When workload greater than or equal to inc_cpu_load, governor scales CPU pump_up_step steps up. When workload is less than inc_cpu_load, governor scales CPU down pump_down_step steps down.
The Pegasusq / d is a multi-core based on the Ondemand governor and governor with integrated hot-plugging. It is quite stable and has the same battery life as ondemand. Ongoing processes in the queue, we know that multiple processes can run simultaneously on. These processes are active in an array, which is a field called "Run Queue" queue that is ongoing, with their priority values arranged (priority will be used by the task scheduler, which then decides which process to run next).
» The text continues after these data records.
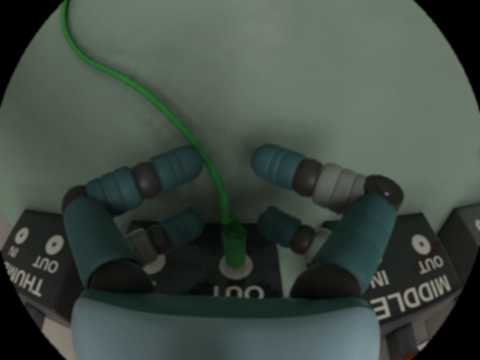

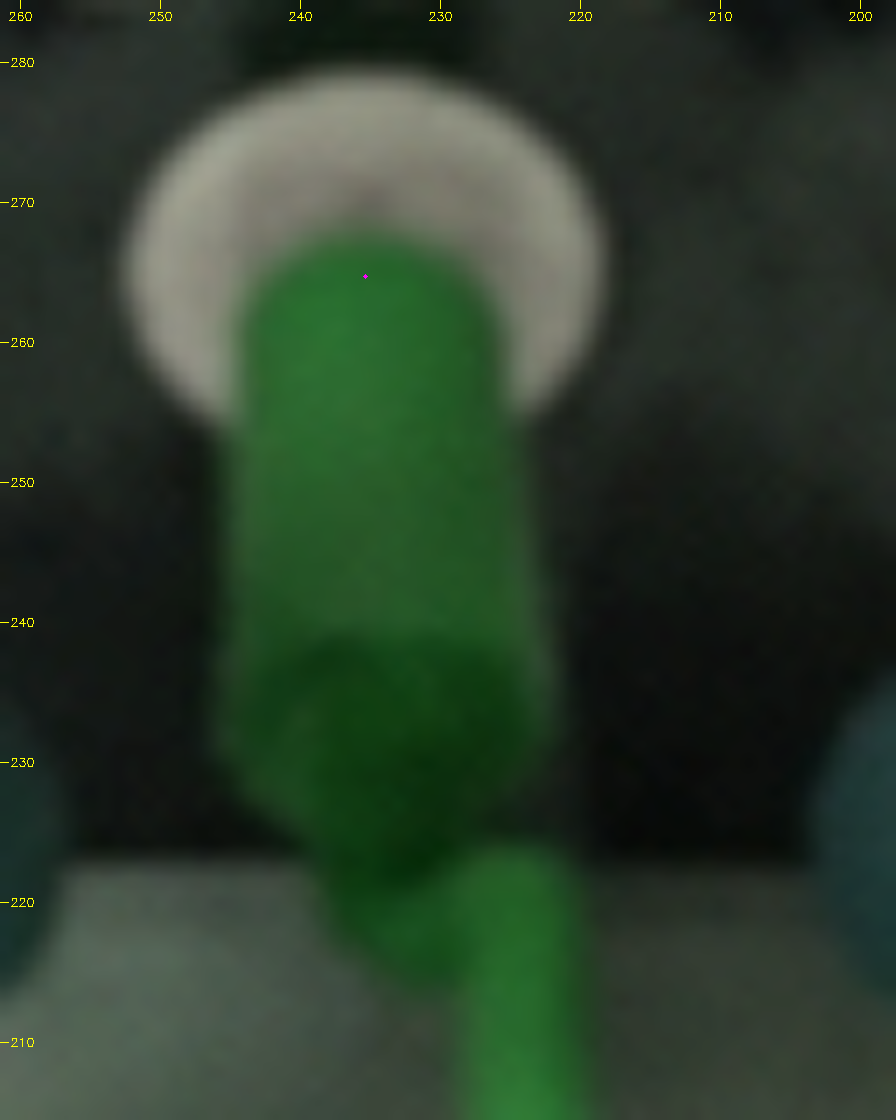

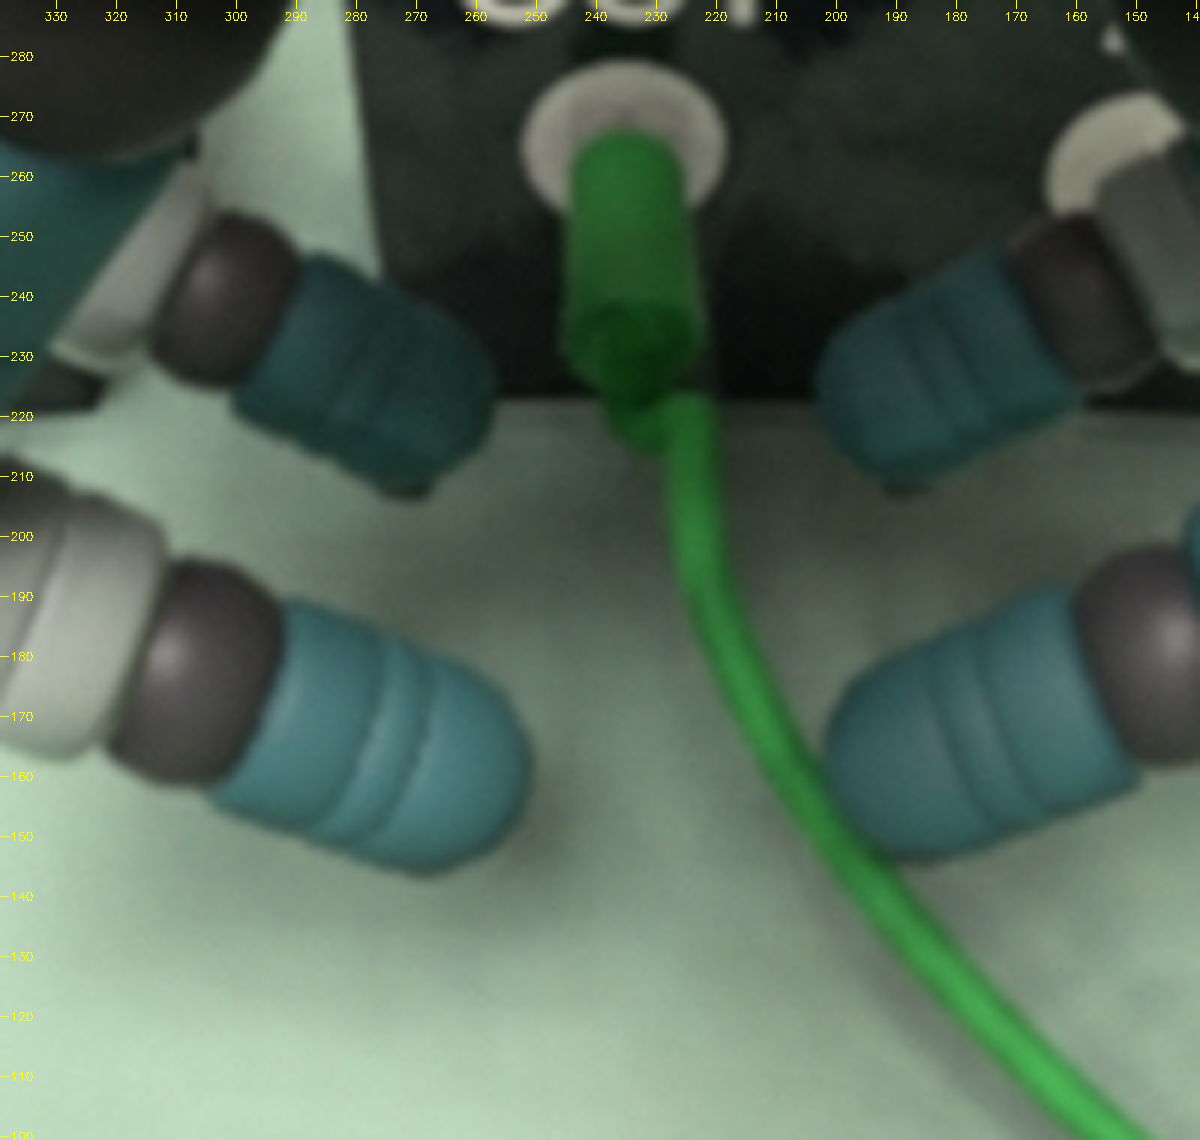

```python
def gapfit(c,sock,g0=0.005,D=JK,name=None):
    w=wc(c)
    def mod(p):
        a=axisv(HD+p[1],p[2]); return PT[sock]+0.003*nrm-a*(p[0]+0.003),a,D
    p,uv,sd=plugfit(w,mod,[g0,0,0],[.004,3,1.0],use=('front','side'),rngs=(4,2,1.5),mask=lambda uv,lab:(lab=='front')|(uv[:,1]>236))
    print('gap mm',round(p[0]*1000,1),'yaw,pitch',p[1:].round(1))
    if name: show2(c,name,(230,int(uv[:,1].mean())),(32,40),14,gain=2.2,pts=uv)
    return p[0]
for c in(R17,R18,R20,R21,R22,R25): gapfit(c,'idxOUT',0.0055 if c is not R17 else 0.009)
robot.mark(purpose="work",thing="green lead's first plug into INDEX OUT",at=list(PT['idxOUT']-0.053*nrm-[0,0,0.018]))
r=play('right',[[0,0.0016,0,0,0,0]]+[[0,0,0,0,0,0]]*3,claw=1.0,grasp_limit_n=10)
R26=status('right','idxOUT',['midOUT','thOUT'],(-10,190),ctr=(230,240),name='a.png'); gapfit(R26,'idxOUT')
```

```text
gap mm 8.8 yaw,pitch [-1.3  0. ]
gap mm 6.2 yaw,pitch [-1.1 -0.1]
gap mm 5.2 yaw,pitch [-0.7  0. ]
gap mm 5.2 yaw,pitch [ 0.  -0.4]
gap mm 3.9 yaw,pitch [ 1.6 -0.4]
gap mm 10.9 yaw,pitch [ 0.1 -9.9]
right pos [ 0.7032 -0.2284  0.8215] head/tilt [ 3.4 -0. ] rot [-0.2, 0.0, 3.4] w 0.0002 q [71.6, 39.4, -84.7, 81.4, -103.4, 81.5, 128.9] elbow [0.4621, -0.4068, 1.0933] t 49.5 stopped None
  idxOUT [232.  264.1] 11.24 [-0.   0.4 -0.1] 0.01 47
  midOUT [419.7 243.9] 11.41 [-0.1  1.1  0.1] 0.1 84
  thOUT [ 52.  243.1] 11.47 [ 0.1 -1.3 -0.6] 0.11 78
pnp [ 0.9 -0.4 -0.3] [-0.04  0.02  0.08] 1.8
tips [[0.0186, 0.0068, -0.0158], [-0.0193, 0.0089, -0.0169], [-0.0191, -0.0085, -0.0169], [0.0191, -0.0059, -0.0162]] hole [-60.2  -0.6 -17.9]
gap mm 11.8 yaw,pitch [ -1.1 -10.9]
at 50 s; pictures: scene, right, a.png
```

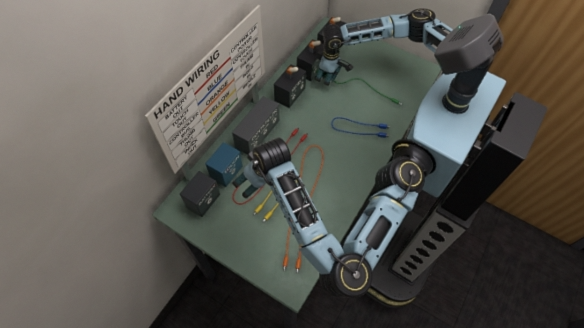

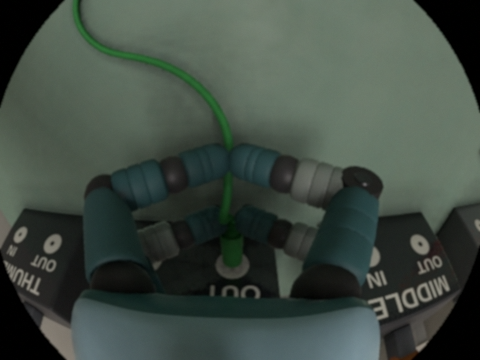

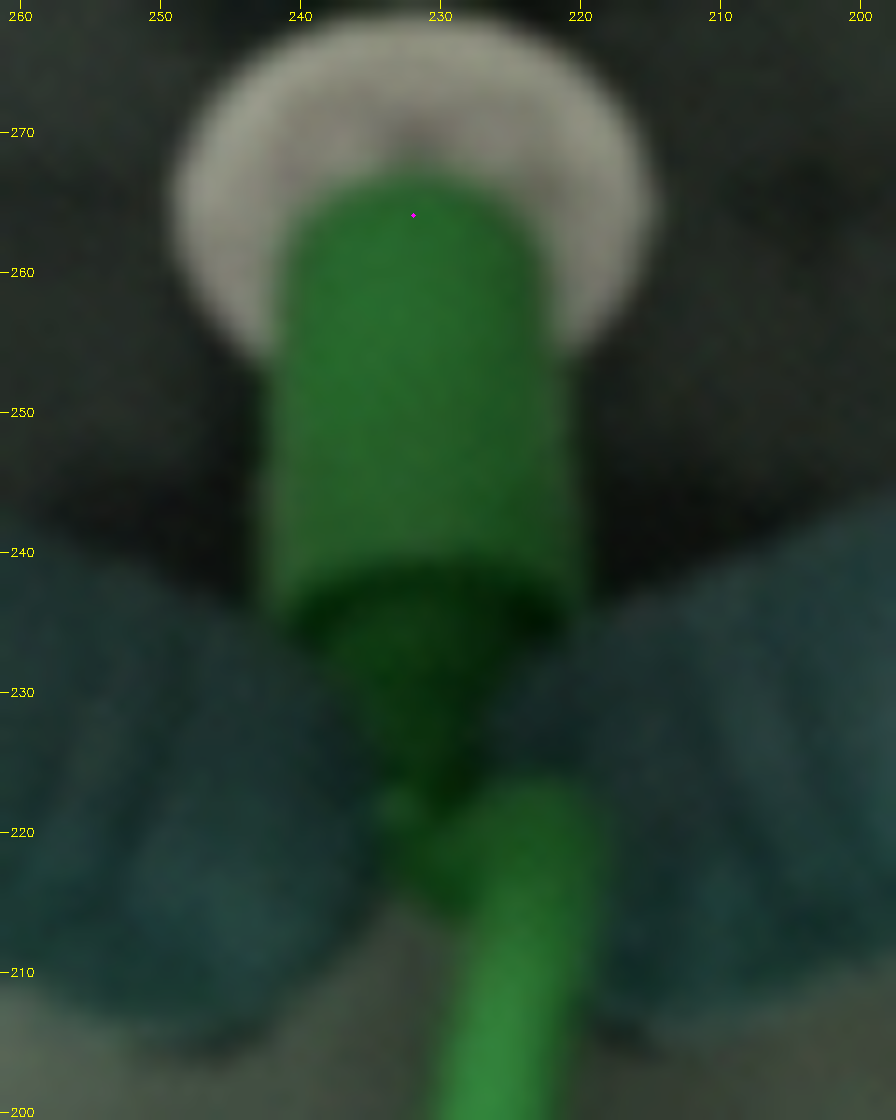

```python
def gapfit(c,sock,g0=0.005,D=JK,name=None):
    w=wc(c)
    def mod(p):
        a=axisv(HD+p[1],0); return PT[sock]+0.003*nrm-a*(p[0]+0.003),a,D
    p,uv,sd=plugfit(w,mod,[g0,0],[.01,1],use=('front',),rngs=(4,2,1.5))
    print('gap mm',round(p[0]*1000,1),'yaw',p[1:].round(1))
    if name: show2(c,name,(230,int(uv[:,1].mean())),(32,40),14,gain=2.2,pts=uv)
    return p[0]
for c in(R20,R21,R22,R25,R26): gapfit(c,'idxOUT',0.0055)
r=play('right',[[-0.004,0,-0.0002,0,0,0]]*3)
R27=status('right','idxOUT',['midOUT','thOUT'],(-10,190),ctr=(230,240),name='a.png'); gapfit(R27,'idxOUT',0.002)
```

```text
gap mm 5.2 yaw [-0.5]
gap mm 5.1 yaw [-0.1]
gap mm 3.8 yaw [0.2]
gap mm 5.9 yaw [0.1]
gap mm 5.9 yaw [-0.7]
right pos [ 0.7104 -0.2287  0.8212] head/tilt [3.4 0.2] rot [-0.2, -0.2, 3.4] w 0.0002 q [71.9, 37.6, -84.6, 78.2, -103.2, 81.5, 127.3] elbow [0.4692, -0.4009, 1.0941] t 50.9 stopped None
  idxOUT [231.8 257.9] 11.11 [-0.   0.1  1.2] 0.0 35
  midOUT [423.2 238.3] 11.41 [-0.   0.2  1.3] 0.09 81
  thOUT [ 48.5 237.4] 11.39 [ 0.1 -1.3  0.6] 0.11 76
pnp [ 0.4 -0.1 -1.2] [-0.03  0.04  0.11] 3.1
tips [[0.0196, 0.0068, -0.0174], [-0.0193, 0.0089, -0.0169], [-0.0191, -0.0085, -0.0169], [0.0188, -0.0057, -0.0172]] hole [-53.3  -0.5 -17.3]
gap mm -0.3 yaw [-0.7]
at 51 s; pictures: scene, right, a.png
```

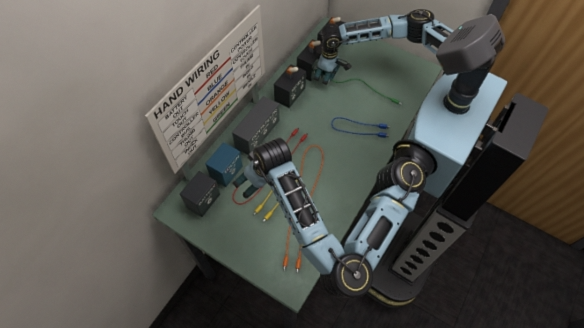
To ensure that each process has its fair share of resources, each will run for a certain period and will eventually stop and then again placed in the queue until it is your turn again. If a program is terminated, so that others can run the program with the highest priority in the current queue is executed.
26: Hotplugx
It's a modified version of Hotplug and optimized for the suspension in off-screen
27: AbyssPlug
It's a Governor derived from hotplug, it works the same way, but with the changes in savings for more battery life.
28: MSM DCVS
A very efficient and wide range of Dynamic Clock and Voltage Scaling (DCVS) which addresses usage models from active standby to mid and high level processing requirements. It makes the phone's CPU smoothly scale from low power, from low leakage mode to blazingly fast performance.Only to be used by Qualcomm CPUs.
MSM is the prefix for the SOC (MSM8960) and DCVS is Dynamic Clock and Voltage Scaling. Makes sense, MSM-DCVS
29: IntelliActive
Based off Google's Interactive governor with the following enhancements:
1. self-boost capability from input drivers (no need for PowerHAL assist)
2. two phase scheduling (idle/busy phases to prevent from jumping directly to max freq
3. Checks for offline cpus and short circuits some unnecessary checks to improve code execution paths. Therefore, it avoids CPU hotplugging.
Created by Faux
30: Adaptive
This driver adds a dynamic cpufreq policy governor designed for latency-sensitive workloads and also for demanding performance.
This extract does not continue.